Однако пора познакомить вас с нашим героем. Вам, конечно, интересно знать, как он выглядит, какой у него характер. Высокий он или маленький, смуглый или белолицый, злой он человек или миролюбивый. Должен честно признаться: толком этого никто не знал; внешность нашего героя была настолько неопределенна и изменчива, что трудно было что-либо сказать наверняка. Лицо его мгновенно могло стать и белым, и смуглым, и красным, и серым. Глаза, только что огромные, как пиалы, вдруг суживались и превращались в косые щелочки. Даже рост я не решился бы определить точно. Иногда он казался таким рослым, что среди сотен людей тотчас бросался в глаза, а то вдруг съеживался, горбился и совершенно исчезал в толпе. Единственно, что можно указать вполне достоверно, — это его имя: Кальби Кальбиевич Кальбиев.

Ну, а если попытаться определить его характер? Добрый он или злой? Честный или бессовестный? Старательный или ленивый? Тоже ведь не поймешь! Но вовсе не потому, что и натура его была столь же неопределенной, как лицо, рост или глаза. Просто Кальби Кальбиев был еще, как говорится, тем самым сундуком, от которого ключ потерян. Поди узнай, что внутри!..

У Кальбиева было только одно, но зато совершенно очевидное качество, и о нем упоминали каждый раз, когда речь заходила об этом человеке. Скромность. Скромный человек Кальбиев — с этим мнением были согласны все. Сам Кальбиев поначалу не возражал против такого определения, считая, что репутация скромного человека — надежный трамплин для рывка, который он рано или поздно намеревался осуществить.

Правда, терпеливо ожидая своего часа, Кальбиев иногда уставал от ожидания, терпение его истощалось, и он уже не мог без отвращения слышать это слово: «Скромный!»

Ну в самом деле!

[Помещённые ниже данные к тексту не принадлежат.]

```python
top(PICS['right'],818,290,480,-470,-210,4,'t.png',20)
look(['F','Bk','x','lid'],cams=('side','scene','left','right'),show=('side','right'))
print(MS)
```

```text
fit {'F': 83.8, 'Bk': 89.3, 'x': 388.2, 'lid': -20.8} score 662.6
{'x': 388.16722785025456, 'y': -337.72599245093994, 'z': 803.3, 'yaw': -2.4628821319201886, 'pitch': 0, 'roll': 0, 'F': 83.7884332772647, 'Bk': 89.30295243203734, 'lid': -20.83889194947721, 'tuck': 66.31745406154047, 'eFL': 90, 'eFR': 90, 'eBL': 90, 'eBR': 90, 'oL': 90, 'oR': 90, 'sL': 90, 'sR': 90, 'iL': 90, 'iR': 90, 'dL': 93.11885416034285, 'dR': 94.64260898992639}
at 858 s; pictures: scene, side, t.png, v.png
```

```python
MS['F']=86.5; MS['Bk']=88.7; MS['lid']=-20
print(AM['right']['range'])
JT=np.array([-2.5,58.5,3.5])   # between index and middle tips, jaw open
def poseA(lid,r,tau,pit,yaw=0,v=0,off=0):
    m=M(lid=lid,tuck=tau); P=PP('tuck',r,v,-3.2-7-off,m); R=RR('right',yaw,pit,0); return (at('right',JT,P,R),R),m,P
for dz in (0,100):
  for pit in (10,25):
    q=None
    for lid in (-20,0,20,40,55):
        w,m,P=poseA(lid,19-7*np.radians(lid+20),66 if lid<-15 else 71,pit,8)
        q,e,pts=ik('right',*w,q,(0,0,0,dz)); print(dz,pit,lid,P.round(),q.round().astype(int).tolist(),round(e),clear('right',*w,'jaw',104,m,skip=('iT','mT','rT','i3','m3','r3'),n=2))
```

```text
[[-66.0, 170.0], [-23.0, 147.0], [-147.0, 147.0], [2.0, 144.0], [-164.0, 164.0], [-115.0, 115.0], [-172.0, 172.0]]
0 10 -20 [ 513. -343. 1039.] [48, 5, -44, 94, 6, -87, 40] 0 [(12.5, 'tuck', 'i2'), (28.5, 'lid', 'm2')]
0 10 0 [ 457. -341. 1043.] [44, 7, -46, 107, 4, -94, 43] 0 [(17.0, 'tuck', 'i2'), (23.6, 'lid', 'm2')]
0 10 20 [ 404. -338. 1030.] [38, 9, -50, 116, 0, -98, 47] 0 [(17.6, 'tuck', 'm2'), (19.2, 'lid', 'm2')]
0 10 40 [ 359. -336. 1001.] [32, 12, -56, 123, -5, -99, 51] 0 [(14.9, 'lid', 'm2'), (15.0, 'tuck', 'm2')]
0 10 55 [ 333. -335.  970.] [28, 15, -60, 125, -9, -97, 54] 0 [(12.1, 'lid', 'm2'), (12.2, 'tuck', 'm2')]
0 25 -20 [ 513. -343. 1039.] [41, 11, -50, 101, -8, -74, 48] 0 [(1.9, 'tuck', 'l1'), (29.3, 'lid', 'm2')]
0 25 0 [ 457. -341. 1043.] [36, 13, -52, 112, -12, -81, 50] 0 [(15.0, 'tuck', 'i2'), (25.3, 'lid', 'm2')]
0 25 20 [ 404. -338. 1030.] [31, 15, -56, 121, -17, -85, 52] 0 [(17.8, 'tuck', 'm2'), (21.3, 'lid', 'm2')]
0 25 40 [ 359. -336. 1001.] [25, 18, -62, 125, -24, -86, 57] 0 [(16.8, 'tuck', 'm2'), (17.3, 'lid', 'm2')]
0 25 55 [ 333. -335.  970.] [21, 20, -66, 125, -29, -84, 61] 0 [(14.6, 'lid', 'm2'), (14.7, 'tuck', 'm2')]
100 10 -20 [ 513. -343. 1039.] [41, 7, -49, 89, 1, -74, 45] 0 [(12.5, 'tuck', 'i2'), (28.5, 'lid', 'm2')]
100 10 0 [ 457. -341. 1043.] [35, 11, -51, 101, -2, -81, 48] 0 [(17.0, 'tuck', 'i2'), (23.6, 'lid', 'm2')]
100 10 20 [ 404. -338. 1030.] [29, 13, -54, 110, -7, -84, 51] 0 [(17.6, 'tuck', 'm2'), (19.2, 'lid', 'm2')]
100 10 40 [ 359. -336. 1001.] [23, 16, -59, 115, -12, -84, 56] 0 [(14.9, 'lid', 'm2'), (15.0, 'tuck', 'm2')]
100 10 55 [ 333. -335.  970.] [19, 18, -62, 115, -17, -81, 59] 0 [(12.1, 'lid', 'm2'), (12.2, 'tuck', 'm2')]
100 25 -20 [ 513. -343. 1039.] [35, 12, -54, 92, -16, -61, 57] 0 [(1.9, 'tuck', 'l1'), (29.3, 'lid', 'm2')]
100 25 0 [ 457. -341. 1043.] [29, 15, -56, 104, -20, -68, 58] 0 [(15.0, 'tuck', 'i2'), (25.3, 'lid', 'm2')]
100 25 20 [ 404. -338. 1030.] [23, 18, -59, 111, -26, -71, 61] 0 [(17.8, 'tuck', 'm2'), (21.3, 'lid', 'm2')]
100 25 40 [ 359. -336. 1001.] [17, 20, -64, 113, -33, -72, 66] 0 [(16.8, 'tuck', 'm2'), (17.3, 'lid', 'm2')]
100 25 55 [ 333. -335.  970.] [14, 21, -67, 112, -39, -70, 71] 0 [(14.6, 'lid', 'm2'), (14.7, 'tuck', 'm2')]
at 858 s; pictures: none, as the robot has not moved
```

Почему обязательно скромный?! Пусть говорят: «способный», «энергичный», «старательный»!..

Очень может быть, что именно в этом смысле Кальбиев и повторял: «Лучше умереть, чем прославиться…» — и каждый раз произнося эту пословицу, давал себе слово во что бы то ни стало заслужить другую репутацию.

И вдруг Кальбиева осенило. К черту пословицу! Пословица эта — чушь, абсурд, придумали ее неудачники, те, кому ничего не удалось добиться в жизни.

И вот, с того самого дня, как мысль эта осенила Кальбиева, его словно подменили. Такой прежде скромный и незаметный, Кальбиев теперь все время лез вперед. На всех собраниях он непременно брал слово, причем, всякому его выступлению предшествовал зачин: «Товарищи! Я не имею громкого имени, не занимаю высоких постов, не отмечен наградами и орденами. Как говорится, немного дано, немного с меня и спросится. А потому, товарищи, я могу позволить себе говорить все, что думаю!» Однако говорил Кальбиев отнюдь не то, что думал, а то, что выгодно было в данный момент сказать. Но зато как говорил!.. С надрывом, со слезой! Сослуживцы его горячо аплодировали. «Молодец, Кальбиев! Какая энергия! Какая заинтересованность! И ведь абсолютно бескорыстно — Кальбиеву не нужна популярность!»

Все чаще раздавались такие слова за спиной нашего скромною Кальбиева, и он, окрыленный успехом, все больше и больше воодушевлялся — даже сквозь опущенные веки видно было, как сияют его глаза.

Случилось так, что в обеденный перерыв, во время чаепития, один из сотрудников стал горячо хвалить Кальбиева. «Удивительный человек Кальбиев, — говорил он, — скромный, мягкий, никому лично не желает зла, никаких личных целей не преследует — и такая безоглядная, беззаветная смелость!» Разумеется, Кальбиев просветлел от таких слов, однако тотчас же нахмурился.